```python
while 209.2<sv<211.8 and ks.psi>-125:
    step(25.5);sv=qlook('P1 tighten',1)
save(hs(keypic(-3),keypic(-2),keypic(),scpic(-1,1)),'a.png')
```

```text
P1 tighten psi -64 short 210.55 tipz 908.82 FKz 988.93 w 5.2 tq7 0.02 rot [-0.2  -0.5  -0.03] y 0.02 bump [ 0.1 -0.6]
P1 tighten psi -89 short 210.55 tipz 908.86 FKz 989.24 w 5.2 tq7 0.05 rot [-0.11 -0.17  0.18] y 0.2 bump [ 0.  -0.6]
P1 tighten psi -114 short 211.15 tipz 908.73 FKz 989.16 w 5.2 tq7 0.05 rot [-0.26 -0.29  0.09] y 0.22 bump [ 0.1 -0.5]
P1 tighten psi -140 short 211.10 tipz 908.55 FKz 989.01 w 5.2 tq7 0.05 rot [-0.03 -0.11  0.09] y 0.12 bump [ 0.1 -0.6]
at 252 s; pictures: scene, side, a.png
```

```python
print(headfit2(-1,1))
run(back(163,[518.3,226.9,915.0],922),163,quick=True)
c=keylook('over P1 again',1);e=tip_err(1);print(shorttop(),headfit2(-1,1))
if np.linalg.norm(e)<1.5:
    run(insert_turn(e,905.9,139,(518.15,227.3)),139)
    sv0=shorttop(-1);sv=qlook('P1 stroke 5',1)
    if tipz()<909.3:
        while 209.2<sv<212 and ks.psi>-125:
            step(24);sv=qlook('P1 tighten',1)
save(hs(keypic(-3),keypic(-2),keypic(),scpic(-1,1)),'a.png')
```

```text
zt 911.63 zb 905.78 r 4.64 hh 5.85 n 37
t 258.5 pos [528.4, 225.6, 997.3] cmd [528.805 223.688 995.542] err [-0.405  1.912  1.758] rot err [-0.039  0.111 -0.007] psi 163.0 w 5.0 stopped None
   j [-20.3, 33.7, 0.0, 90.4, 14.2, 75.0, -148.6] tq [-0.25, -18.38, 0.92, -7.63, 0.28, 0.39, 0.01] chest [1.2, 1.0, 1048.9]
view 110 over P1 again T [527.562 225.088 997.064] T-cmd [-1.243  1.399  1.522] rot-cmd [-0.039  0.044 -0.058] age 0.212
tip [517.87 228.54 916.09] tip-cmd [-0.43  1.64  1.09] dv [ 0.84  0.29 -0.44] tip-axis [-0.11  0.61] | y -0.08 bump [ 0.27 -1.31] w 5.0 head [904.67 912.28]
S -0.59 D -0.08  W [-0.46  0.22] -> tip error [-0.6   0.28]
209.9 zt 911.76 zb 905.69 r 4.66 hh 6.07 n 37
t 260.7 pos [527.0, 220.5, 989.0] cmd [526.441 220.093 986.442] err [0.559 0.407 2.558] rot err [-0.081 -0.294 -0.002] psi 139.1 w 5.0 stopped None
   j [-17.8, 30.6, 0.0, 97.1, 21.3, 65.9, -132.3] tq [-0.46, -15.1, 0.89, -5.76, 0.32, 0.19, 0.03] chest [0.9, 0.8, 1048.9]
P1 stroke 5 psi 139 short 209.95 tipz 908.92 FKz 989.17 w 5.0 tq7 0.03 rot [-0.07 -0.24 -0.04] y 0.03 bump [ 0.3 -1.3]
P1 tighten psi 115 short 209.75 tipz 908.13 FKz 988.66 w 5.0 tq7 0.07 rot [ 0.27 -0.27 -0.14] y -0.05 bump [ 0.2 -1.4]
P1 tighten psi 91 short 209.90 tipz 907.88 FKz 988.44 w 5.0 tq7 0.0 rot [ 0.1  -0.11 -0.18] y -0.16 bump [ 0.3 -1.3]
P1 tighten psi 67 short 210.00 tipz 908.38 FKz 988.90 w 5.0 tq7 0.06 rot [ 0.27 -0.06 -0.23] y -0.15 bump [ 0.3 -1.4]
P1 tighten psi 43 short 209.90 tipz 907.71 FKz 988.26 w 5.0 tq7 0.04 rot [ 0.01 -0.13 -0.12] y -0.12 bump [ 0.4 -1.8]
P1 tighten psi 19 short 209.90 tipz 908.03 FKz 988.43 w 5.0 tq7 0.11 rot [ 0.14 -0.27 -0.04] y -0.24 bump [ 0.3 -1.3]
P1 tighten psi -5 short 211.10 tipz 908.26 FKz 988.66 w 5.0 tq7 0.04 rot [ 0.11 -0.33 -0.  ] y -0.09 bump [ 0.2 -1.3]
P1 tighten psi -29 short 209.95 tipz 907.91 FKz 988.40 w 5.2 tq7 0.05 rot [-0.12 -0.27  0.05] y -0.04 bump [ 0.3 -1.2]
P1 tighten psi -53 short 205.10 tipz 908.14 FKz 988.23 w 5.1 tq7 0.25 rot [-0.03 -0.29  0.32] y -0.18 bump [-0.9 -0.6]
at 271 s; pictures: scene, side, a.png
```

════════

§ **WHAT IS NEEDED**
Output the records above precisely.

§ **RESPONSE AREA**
```python
while 209.2<sv<211.8 and ks.psi>-125:
    step(25.5);sv=qlook('P1 tighten',1)
save(hs(keypic(-3),keypic(-2),keypic(),scpic(-1,1)),'a.png')
```

```text
P1 tighten psi -64 short 210.55 tipz 908.82 FKz 988.93 w 5.2 tq7 0.02 rot [-0.2  -0.5  -0.03] y 0.02 bump [ 0.1 -0.6]
P1 tighten psi -89 short 210.55 tipz 908.86 FKz 989.24 w 5.2 tq7 0.05 rot [-0.11 -0.17  0.18] y 0.2 bump [ 0.  -0.6]
P1 tighten psi -114 short 211.15 tipz 908.73 FKz 989.16 w 5.2 tq7 0.05 rot [-0.26 -0.29  0.09] y 0.22 bump [ 0.1 -0.5]
P1 tighten psi -140 short 211.10 tipz 908.55 FKz 989.01 w 5.2 tq7 0.05 rot [-0.03 -0.11  0.09] y 0.12 bump [ 0.1 -0.6]
at 252 s; pictures: scene, side, a.png
```

```python
print(headfit2(-1,1))
run(back(163,[518.3,226.9,915.0],922),163,quick=True)
c=keylook('over P1 again',1);e=tip_err(1);print(shorttop(),headfit2(-1,1))
if np.linalg.norm(e)<1.5:
    run(insert_turn(e,905.9,139,(518.15,227.3)),139)
    sv0=shorttop(-1);sv=qlook('P1 stroke 5',1)
    if tipz()<909.3:
        while 209.2<sv<212 and ks.psi>-125:
            step(24);sv=qlook('P1 tighten',1)
save(hs(keypic(-3),keypic(-2),keypic(),scpic(-1,1)),'a.png')
```

```text
zt 911.63 zb 905.78 r 4.64 hh 5.85 n 37
t 258.5 pos [528.4, 225.6, 997.3] cmd [528.805 223.688 995.542] err [-0.405  1.912  1.758] rot err [-0.039  0.111 -0.007] psi 163.0 w 5.0 stopped None
   j [-20.3, 33.7, 0.0, 90.4, 14.2, 75.0, -148.6] tq [-0.25, -18.38, 0.92, -7.63, 0.28, 0.39, 0.01] chest [1.2, 1.0, 1048.9]
view 110 over P1 again T [527.562 225.088 997.064] T-cmd [-1.243  1.399  1.522] rot-cmd [-0.039  0.044 -0.058] age 0.212
tip [517.87 228.54 916.09] tip-cmd [-0.43  1.64  1.09] dv [ 0.84  0.29 -0.44] tip-axis [-0.11  0.61] | y -0.08 bump [ 0.27 -1.31] w 5.0 head [904.67 912.28]
S -0.59 D -0.08  W [-0.46  0.22] -> tip error [-0.6   0.28]
209.9 zt 911.76 zb 905.69 r 4.66 hh 6.07 n 37
t 260.7 pos [527.0, 220.5, 989.0] cmd [526.441 220.093 986.442] err [0.559 0.407 2.558] rot err [-0.081 -0.294 -0.002] psi 139.1 w 5.0 stopped None
   j [-17.8, 30.6, 0.0, 97.1, 21.3, 65.9, -132.3] tq [-0.46, -15.1, 0.89, -5.76, 0.32, 0.19, 0.03] chest [0.9, 0.8, 1048.9]
P1 stroke 5 psi 139 short 209.95 tipz 908.92 FKz 989.17 w 5.0 tq7 0.03 rot [-0.07 -0.24 -0.04] y 0.03 bump [ 0.3 -1.3]
P1 tighten psi 115 short 209.75 tipz 908.13 FKz 988.66 w 5.0 tq7 0.07 rot [ 0.27 -0.27 -0.14] y -0.05 bump [ 0.2 -1.4]
P1 tighten psi 91 short 209.90 tipz 907.88 FKz 988.44 w 5.0 tq7 0.0 rot [ 0.1  -0.11 -0.18] y -0.16 bump [ 0.3 -1.3]
P1 tighten psi 67 short 210.00 tipz 908.38 FKz 988.90 w 5.0 tq7 0.06 rot [ 0.27 -0.06 -0.23] y -0.15 bump [ 0.3 -1.4]
P1 tighten psi 43 short 209.90 tipz 907.71 FKz 988.26 w 5.0 tq7 0.04 rot [ 0.01 -0.13 -0.12] y -0.12 bump [ 0.4 -1.8]
P1 tighten psi 19 short 209.90 tipz 908.03 FKz 988.43 w 5.0 tq7 0.11 rot [ 0.14 -0.27 -0.04] y -0.24 bump [ 0.3 -1.3]
P1 tighten psi -5 short 211.10 tipz 908.26 FKz 988.66 w 5.0 tq7 0.04 rot [ 0.11 -0.33 -0.  ] y -0.09 bump [ 0.2 -1.3]
P1 tighten psi -29 short 209.95 tipz 907.91 FKz 988.40 w 5.2 tq7 0.05 rot [-0.12 -0.27  0.05] y -0.04 bump [ 0.3 -1.2]
P1 tighten psi -53 short 205.10 tipz 908.14 FKz 988.23 w 5.1 tq7 0.25 rot [-0.03 -0.29  0.32] y -0.18 bump [-0.9 -0.6]
at 271 s; pictures: scene, side, a.png
```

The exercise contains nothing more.